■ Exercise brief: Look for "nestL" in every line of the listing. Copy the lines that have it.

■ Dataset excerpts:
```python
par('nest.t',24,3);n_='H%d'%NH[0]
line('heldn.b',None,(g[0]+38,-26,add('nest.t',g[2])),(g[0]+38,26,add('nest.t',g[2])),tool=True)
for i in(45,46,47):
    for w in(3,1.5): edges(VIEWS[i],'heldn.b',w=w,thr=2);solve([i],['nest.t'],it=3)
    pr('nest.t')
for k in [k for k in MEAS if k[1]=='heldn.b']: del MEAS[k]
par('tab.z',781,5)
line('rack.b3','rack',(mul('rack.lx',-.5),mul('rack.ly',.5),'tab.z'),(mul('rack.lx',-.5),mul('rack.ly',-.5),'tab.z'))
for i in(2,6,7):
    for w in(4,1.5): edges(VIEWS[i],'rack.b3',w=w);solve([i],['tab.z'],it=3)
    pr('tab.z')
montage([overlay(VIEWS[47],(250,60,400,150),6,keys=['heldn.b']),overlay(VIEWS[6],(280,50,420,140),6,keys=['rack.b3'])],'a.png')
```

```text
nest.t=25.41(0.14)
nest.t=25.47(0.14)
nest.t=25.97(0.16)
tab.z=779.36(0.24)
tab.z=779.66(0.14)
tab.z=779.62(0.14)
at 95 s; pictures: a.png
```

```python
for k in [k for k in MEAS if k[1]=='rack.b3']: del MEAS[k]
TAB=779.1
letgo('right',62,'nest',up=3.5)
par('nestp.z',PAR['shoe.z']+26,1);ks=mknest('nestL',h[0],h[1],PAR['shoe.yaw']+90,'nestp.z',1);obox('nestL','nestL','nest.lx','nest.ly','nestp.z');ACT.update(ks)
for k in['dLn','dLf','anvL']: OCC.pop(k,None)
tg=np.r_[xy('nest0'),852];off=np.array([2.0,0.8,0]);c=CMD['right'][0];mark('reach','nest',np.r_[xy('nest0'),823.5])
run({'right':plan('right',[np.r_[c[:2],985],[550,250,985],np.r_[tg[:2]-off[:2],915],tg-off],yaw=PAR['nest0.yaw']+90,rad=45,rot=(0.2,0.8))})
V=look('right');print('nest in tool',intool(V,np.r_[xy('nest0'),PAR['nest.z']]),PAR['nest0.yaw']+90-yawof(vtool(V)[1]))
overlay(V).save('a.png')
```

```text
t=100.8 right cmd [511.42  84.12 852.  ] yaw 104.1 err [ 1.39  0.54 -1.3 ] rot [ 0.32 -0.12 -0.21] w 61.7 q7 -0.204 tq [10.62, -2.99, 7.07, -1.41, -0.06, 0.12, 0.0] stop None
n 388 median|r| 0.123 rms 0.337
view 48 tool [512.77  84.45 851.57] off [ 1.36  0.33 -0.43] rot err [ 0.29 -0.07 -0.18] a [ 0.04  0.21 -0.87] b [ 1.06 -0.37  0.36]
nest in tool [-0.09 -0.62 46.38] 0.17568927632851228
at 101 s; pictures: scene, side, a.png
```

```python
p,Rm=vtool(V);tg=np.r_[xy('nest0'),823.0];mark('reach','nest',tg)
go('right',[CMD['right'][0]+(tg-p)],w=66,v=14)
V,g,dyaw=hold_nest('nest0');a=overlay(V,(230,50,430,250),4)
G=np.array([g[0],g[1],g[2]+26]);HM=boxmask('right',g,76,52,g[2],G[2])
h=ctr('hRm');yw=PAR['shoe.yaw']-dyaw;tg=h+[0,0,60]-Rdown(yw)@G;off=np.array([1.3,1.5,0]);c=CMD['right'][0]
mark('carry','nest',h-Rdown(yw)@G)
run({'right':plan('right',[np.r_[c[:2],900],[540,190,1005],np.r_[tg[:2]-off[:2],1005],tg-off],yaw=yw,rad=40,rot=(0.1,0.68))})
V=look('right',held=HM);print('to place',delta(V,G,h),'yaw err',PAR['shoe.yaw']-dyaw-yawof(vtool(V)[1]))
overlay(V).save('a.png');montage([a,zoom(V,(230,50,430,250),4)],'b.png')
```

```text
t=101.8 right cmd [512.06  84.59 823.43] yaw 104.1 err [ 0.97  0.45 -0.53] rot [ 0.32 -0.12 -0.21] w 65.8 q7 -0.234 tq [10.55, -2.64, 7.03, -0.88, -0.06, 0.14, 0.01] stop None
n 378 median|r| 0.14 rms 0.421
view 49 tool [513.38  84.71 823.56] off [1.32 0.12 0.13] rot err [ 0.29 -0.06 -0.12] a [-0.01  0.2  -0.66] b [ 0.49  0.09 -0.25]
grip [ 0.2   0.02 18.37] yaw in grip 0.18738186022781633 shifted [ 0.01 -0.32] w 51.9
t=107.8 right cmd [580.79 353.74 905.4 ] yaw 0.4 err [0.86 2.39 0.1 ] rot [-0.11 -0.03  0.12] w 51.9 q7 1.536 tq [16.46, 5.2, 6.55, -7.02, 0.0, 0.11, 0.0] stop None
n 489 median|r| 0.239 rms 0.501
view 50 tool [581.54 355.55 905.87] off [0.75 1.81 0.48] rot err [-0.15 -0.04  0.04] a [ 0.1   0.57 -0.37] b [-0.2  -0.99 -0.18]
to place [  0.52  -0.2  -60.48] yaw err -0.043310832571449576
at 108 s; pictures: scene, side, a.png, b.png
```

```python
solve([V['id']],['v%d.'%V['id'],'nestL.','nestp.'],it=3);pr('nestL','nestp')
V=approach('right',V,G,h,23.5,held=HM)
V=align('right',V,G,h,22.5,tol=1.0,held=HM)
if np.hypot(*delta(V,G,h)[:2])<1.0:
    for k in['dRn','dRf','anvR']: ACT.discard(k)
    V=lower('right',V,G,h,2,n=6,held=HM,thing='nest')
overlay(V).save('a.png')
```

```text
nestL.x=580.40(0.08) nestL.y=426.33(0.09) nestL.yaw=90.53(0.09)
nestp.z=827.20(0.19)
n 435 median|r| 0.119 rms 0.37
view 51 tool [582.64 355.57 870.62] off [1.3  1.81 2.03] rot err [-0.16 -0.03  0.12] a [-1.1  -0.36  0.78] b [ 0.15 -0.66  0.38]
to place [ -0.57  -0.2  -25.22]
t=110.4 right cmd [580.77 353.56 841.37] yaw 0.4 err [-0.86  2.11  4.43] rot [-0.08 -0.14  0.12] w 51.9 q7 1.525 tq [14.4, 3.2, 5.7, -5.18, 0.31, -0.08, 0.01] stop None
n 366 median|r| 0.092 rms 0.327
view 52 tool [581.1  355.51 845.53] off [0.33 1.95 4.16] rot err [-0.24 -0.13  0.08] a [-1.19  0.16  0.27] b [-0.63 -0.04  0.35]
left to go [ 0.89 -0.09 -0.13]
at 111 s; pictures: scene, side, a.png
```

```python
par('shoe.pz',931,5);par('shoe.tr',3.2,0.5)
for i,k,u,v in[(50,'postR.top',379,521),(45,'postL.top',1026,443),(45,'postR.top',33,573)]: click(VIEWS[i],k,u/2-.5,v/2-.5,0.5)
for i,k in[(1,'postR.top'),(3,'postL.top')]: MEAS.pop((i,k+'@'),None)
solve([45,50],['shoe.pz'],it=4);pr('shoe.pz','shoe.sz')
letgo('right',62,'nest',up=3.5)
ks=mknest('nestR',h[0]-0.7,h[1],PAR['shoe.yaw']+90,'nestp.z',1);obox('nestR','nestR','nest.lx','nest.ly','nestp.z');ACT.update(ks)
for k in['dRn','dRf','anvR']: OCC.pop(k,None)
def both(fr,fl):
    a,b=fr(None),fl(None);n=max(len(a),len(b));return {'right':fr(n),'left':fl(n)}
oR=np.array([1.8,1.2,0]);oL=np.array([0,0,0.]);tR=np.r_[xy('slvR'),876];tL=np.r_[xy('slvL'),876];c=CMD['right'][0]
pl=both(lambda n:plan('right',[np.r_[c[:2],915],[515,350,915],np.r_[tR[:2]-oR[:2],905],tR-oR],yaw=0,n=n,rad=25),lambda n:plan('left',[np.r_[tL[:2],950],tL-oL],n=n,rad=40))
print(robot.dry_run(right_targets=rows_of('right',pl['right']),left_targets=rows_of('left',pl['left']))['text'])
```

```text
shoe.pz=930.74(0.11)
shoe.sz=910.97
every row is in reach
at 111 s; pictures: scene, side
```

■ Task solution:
par('nestp.z',PAR['shoe.z']+26,1);ks=mknest('nestL',h[0],h[1],PAR['shoe.yaw']+90,'nestp.z',1);obox('nestL','nestL','nest.lx','nest.ly','nestp.z');ACT.update(ks)
solve([V['id']],['v%d.'%V['id'],'nestL.','nestp.'],it=3);pr('nestL','nestp')
nestL.x=580.40(0.08) nestL.y=426.33(0.09) nestL.yaw=90.53(0.09)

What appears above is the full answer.